In the summer of 2005, I had an experience that not only transformed my teaching world but my personal world. I went kicking and screaming, but the four weeks I spent as a participant of Oregon Writer's Project (OWP from here on out) changed my life. I had never had considered myself a writer and would have never considered writing as something I would choose to do in my free time. But now, both of those things are true.
After my first experience of writing and sharing and then more writing, I was hooked. I threw myself into becoming a part of OWP at the local level and they encouraged me. I went to Nashville, Washington D.C., and New York City. I became a part of the advisory board, providing in-service co-taught the summer institute, and organized writing marathons. I had found a teaching home, a place where if I could think of it, it was possible. A place that testing did not reign supreme. A place I found my voice and helped me teach my students to find theirs. It was nothing short of magical.
Then through a series of events, some of the them fortunate (Taelin) and others less fortunate, I took a break from OWP. I hoped that as Taelin got older and I became a little wiser that I would find my way back. I wasn't sure what my role would be, but I hoped that I would find a way to become a part of something that had given me so much.

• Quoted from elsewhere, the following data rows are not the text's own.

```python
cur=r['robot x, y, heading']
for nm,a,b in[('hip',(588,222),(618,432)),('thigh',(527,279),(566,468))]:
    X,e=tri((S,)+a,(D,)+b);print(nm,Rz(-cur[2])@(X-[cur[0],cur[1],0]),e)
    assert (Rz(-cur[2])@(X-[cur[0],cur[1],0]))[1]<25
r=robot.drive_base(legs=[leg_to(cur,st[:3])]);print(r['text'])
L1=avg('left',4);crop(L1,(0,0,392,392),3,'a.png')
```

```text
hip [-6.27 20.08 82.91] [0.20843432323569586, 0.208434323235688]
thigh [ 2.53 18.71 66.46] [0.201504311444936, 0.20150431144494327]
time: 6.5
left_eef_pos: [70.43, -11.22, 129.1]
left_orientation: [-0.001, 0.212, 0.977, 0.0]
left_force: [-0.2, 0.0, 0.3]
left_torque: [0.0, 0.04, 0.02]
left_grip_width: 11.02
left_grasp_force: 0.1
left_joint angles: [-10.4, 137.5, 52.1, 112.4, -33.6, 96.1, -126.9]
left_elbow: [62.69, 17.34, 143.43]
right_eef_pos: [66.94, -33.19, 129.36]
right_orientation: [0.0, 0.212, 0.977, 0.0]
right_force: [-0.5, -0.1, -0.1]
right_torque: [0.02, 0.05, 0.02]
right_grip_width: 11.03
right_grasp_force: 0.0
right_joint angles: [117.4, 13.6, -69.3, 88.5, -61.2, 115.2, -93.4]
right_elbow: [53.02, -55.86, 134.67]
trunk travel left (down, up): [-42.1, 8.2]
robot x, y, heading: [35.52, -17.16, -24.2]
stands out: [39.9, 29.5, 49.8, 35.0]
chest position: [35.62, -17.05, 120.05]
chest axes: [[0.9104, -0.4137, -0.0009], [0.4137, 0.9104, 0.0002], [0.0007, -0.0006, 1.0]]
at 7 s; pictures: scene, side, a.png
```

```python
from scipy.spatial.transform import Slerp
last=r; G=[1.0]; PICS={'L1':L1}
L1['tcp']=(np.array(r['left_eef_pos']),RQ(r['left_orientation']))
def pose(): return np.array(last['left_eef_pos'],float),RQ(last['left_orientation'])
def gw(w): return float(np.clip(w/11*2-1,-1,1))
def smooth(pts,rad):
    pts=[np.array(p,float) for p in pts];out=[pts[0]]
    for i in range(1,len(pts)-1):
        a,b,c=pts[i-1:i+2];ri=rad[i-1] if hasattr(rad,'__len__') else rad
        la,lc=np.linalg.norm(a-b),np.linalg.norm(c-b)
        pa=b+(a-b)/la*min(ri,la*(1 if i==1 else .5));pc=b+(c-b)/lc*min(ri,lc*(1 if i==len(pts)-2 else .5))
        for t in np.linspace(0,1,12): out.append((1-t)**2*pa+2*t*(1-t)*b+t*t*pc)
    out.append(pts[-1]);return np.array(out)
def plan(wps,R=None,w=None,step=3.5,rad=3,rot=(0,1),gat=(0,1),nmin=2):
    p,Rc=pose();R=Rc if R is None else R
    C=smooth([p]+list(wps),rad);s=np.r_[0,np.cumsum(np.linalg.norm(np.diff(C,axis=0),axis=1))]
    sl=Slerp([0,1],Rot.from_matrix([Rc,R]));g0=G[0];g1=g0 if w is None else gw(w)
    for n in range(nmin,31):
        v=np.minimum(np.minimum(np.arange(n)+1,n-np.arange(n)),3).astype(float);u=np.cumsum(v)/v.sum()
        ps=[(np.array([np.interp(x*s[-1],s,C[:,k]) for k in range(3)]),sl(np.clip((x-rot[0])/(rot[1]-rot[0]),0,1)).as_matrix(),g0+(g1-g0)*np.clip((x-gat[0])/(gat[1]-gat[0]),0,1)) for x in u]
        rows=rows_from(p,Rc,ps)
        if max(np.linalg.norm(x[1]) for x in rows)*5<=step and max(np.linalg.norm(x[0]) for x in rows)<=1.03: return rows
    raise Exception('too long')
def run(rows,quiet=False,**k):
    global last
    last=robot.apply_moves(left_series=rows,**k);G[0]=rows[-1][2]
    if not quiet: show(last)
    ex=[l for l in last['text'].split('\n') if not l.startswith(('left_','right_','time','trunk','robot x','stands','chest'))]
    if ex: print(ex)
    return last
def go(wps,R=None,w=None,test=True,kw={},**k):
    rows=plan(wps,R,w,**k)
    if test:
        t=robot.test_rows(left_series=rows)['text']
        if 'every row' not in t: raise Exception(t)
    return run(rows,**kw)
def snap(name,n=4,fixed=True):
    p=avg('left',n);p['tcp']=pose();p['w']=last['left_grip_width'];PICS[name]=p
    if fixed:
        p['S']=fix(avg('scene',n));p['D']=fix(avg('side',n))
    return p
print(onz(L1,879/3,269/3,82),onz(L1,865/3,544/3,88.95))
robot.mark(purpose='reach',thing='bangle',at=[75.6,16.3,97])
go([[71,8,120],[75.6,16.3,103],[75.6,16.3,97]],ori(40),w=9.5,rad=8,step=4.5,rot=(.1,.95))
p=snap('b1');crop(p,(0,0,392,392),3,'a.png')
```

Today, I found my way back. I attended the visioning retreat (which might sound like I was expected to smoke some illegal substance..which I wasn't) to celebrate the work that has been done and discuss what was next for the site. It didn't take long to feel like I was with old friends even though much of the group where people I didn't know. There is a special bond that people share, something that can't really be explained to someone that hasn't been a part of it. Whatever it is, the feeling is recreated instantly when you put a group of writing project people together. It took maybe 5 minutes of being part of the group today and I realized how much I missed it.
I have a couple of ideas swirling in my head about what is next. I am not sure I am ready to share them yet because I have a tendency to bite off more than I can chew, but I know one thing for sure....OWP, old friend, I am back.
Oh!! you should do NaNoWriMo!! Charlie participates every November, and has a start to a really great novel because of it. (Help me pester him to finish it!!)